Amazing though it might seem to those roasted in the recent South Australian and NSW heat waves, yet another flotilla of icebergs is making good speed toward the south-eastern tip of New Zealand’s South Island.
At least 130 icebergs, some more than several kilometres long, may be visible from the hills or even the beaches on the Otago coastline near Dunedin by the end of the week, according to NZ government oceanographer Dr Mike Williams.
Tabular iceberg passes Macquarie Island
The bergs, remnants of a several huge tabular or flat-topped bergs that broke off the Antarctic ice shelves between 2000 and 2002, have already passed Macquarie Island, where some came close to its shores earlier this month.
They are being tracked by Australia’s Antarctic Climate and Ecosystems CRC in Hobart, which has posted detailed maps of the berg cluster down to less than 200 metres across above the water, or to the limit of satellite resolution.
However, as the bergs further disintegrate, they spawn multitudes of satellite-invisible bergs, some more than 10 metres across, which are very hazardous to shipping and have led to maritime iceberg warnings for the parts of the Southern Ocean where they are rarely seen.
This time the icebergs are expected by NZ authorities to exceed the spectacle caused in 2006 when the first mainland sightings since 1931 were recorded from high hills near Dunedin.
The November 2006 bergs lined the horizon and resolved into an armada of icy towers through binoculars or in close-up to those on chartered sightseeing flights.
Auckland University polar scientist Dr Paul Augustinus says the berg outbreaks are unlikely to be related to global warming.

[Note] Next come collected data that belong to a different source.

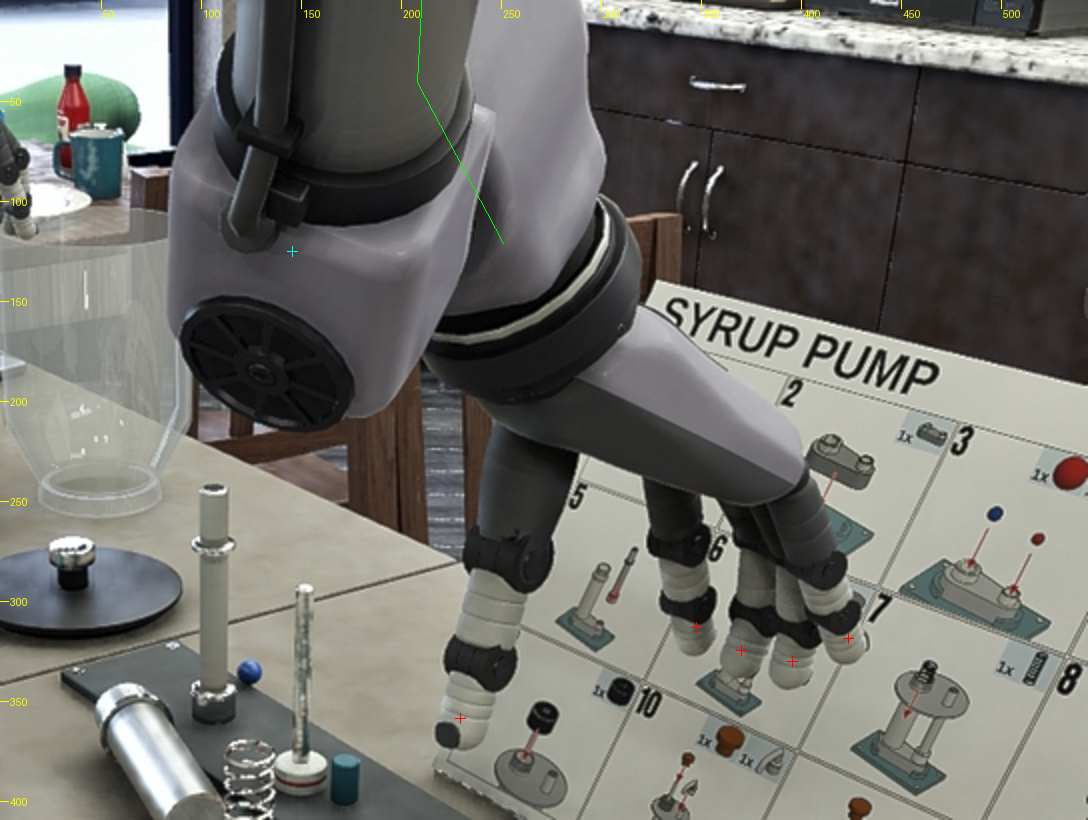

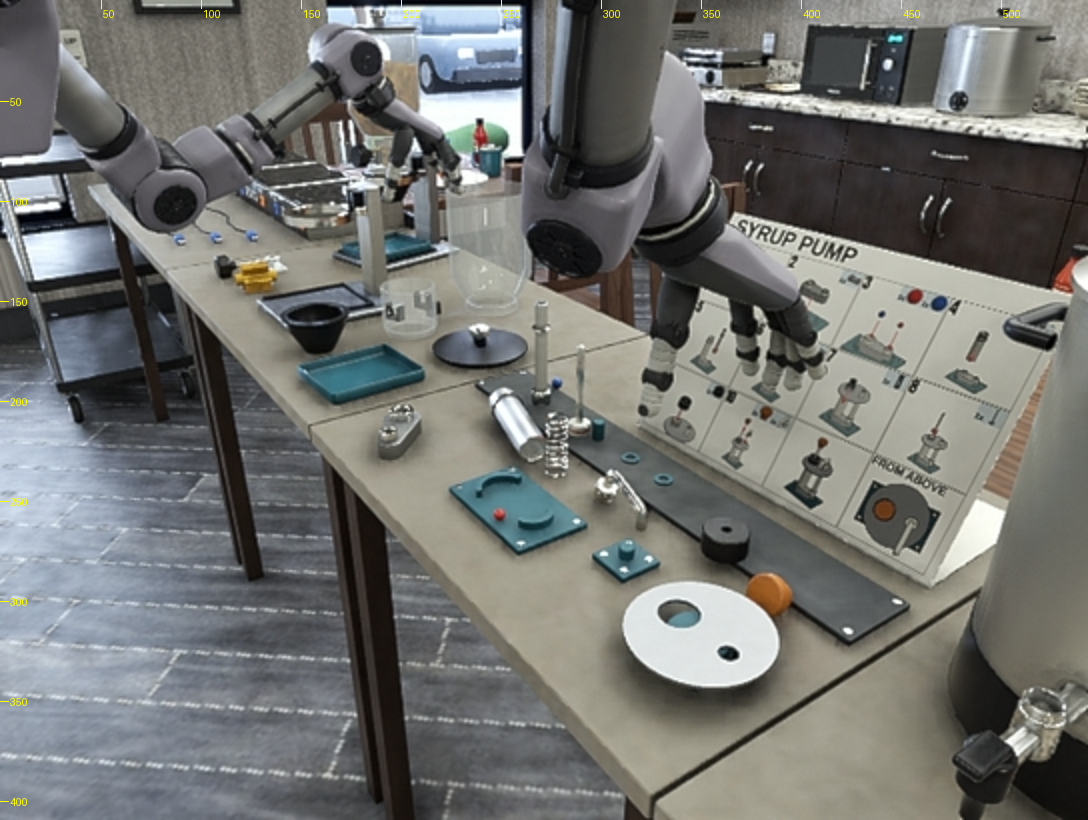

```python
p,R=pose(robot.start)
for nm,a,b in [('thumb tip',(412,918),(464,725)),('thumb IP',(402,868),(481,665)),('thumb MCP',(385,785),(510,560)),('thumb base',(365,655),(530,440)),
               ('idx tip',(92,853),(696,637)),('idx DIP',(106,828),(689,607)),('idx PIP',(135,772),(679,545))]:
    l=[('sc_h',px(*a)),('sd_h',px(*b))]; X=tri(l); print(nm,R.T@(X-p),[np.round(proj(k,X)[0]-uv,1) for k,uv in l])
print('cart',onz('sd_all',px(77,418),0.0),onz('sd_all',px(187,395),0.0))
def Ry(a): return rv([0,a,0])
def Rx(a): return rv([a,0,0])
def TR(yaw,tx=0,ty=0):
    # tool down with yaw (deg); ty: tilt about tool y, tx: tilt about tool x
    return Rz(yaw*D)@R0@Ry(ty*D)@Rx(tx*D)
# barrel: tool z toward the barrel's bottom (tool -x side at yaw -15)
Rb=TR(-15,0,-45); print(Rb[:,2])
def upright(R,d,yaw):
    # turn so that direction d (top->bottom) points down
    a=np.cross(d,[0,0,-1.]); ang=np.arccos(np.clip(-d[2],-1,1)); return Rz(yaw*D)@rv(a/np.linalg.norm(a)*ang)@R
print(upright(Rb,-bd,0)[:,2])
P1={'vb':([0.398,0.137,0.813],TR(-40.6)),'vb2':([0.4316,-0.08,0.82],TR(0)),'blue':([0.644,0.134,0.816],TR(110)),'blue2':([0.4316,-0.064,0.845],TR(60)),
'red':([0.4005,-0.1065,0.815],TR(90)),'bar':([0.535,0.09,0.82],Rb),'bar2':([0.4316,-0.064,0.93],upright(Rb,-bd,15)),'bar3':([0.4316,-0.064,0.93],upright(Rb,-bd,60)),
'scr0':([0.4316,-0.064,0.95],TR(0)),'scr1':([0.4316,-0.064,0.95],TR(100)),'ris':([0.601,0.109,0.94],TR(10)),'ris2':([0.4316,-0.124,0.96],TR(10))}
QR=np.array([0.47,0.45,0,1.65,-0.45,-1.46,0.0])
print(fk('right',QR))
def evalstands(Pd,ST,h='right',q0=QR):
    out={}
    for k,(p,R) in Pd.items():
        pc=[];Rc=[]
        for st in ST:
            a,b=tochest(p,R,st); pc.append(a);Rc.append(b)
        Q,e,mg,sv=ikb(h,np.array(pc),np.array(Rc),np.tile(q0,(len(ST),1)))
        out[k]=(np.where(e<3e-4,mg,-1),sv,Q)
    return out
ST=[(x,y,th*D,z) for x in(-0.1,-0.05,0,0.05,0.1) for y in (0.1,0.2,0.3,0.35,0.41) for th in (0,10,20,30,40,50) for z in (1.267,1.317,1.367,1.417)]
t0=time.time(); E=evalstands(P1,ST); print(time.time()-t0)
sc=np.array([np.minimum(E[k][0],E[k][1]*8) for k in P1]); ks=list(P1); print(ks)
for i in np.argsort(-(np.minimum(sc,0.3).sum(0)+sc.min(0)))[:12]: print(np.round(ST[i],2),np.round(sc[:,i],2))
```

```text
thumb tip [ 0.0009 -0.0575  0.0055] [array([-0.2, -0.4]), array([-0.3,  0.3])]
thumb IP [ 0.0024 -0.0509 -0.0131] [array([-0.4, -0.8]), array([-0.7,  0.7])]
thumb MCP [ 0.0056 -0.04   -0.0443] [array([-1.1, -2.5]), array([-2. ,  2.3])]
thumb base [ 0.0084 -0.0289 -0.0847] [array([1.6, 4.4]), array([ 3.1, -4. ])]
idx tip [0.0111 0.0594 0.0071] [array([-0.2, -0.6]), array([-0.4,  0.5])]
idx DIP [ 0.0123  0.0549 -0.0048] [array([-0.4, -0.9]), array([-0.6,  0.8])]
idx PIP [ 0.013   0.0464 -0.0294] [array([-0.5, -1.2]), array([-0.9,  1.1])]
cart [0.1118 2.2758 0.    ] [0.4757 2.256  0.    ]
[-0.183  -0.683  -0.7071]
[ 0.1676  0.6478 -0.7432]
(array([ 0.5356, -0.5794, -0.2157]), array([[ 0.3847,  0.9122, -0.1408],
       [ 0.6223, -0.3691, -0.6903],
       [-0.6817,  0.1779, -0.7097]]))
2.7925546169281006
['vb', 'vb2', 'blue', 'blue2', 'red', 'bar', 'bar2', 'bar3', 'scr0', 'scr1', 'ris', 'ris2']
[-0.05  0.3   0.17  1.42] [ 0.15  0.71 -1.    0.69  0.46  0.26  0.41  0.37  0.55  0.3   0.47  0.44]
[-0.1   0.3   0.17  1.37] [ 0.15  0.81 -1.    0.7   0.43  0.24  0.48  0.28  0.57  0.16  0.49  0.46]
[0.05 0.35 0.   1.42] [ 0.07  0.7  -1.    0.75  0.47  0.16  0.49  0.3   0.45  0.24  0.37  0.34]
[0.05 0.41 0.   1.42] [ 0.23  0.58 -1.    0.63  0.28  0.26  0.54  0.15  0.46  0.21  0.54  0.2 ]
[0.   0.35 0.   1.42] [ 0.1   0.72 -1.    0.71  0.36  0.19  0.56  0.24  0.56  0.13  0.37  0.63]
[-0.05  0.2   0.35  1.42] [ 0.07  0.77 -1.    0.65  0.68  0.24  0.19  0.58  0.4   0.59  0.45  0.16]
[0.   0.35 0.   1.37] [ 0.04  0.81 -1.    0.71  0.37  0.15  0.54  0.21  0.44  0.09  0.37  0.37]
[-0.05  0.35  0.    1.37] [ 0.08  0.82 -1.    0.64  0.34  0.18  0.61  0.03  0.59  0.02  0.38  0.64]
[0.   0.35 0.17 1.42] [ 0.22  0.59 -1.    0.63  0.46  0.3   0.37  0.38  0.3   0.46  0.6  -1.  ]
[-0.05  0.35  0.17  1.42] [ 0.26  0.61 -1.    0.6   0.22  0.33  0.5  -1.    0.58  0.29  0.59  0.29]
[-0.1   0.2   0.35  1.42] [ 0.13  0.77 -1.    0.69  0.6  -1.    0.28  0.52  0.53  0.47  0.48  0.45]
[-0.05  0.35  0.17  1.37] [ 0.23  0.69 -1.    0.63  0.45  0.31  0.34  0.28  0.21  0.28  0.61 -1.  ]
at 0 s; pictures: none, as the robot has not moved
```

“I wouldn’t like to speculate on the cause,” he says “it could relate to a number of factors such as the break-up of a larger iceberg.”
And meteorologists say the bergs have been helped in their long voyage north by very cold weather and strong winds affecting the Southern Ocean from Macquarie Island to New Zealand in recent weeks.
Dr Neal Young, a glaciologist with the Australian Antarctic Division, said more than 100 icebergs had been detected in just one cluster in satellite images, but because of extensive cloud cover in the area the real number was uncertain.
“All of these have come from a larger one that was probably close to 20 square kilometres in size when it left Antarctica,” he says.
The Australian Antarctic Division has posted a lay person’s guide to the truth about ice losses and gains in Antarctica, which identifies small net contributions to sea level in recent times.
It’s a document likely to disappoint climate-change deniers and proponents alike, in that it doesn’t support any of the headline-grabbing claims made either side of the populist debate.